2025 was a banner year for nuclear energy stocks, and it should be no wonder why. Nuclear power is likely the best solution to powering the data centers required for the rollout of artificial intelligence (AI). And Centrus Energy's (LEU +8.13%) stock performance is a testament to last year's run-up in nuclear. It ended 2025 up 264% and is up another 26% to start this year.

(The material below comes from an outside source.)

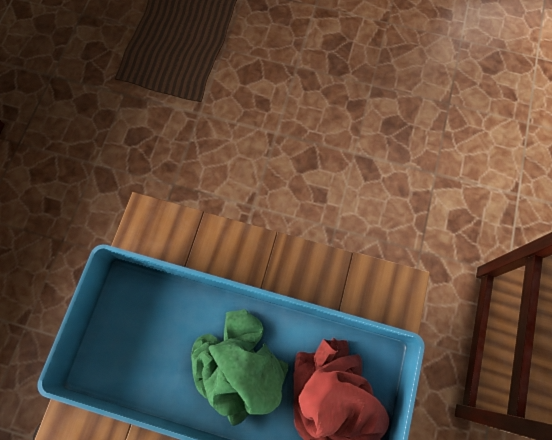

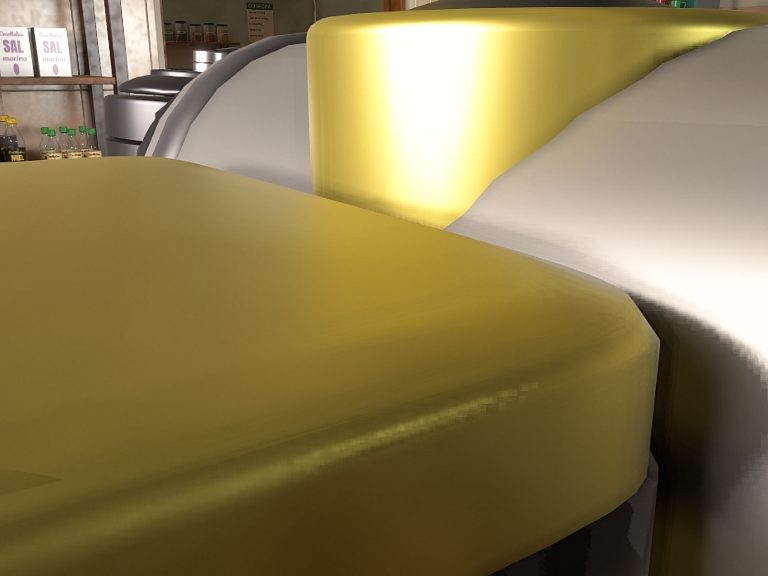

According to the International Energy Agency (IEA), data centers already consume around 1.5% of all the electricity produced globally, and that has grown at a rate of 12% per year over the last five years.And, in the IEA's base-case estimate, data center energy demand is set to grow to 3% of global electricity by 2030, double what it is today.
To meet that demand, the U.S. Department of Energy is planning on tripling America's nuclear energy production by the middle of the century.
Interestingly enough, northern Virginia, the epicenter of America's data center construction boom, is right in Centrus Energy's backyard.

NYSE: LEU
Key Data Points
How does nuclear energy work?
Bethesda-based Centrus Energy is America's top nuclear fuel refining company. Nuclear energy isn't as simple as coal; you can't just pull the uranium out of the ground and burn it to unlock its energy potential.
Uranium needs to be refined into usable fuel. In nature, 99% of all uranium is the U-238 isotope with 146 neutrons. It is radioactive, but it's not particularly reactive. Unless it's paired with plutonium in some specialized reactors, it can't be used for power generation.
Centrus takes the raw U-238 pulled out of the ground by uranium miners and turns it into U-235 by stripping off three neutrons to give it a total of 143. That makes it into the fissile (capable of being split by neutron bombardment) uranium we use in reactors.
Image source: Getty Images.
It's a complicated process, one which Centrus has refined at its production facility in Oak Ridge, Tennessee. Coincidentally, that's also where the uranium and plutonium for the Manhattan Project were created.
That facility is absolutely critical to America's energy independence.
When the U.S. shut down its last Cold-War-era enrichment plants in 2013, it was left without any domestic industrial-scale uranium enrichment capacity. But in 2015, the Department of Energy reported that Centrus' AC100 centrifuge was the most advanced and lowest-risk option to meet the nation's long-term needs.
In the nearly 11 years that followed, Centrus took that ball and ran. In 2025, the company went on an incredible bull run, shooting from just below $70 per share to a peak of $436 in October before pulling back. Over the past 12 months, the stock is up 315%. So, after its late-2025 retreat, is now the time to buy Centrus or has it reached its growth potential?
Let's take a look at its financial data, and I'll let you be the judge of that.
Consistent revenue growth makes this stock attractive
For Q3 2025, Centrus recorded total revenue of $74.9 million, up 30% over Q3 2024. For the first nine months of 2025, revenue totaled $302.5 million, up just 4.1% over the first nine months of 2024. However, the company's operating income leapt from $2.9 million after the first nine months of 2024 to $37.4 million after the first nine months of 2025, an increase of 1,189.6%.
Over the past three years, Centrus has grown its revenue quickly but steadily at a 20% compound annual growth rate. And I foresee that growth continuing as the government has banned the import of Russian uranium following Russia's invasion of Ukraine. Those imports used to make up 24% of America's utility enrichment purchases. That's a gap Centrus is helping to fill, and it creates a secular tailwind for the company.
Regardless of any future domestic nuclear expansion, this country still generates about 20% of its electricity from nuclear plants. So, whether it comes from Russia or from Tennessee, the uranium must flow.
Speaking of growth, Centrus projects 40% growth in nuclear energy over the next 30 years, regardless, even without any new climate legislation. That Department of Energy goal of tripling American nuclear production by 2050 would get the U.S. close to net-zero emissions. That's also something Centrus has factored into its math.
The company also grew its cash reserves considerably, from $671.4 million at the end of 2024 to $1.63 billion as of Sept. 30, 2025. That means Centrus could pay off the entirety of its $1.21 billion in most recent quarter (MRQ) debt in one go and have $400 million left over.
Centrus was founded back in 1998, but this is a company whose moment has come, and it is doggedly pursuing the opportunity laid out before it. Especially after the pullback in late 2025, Centrus is looking mighty attractive at the moment.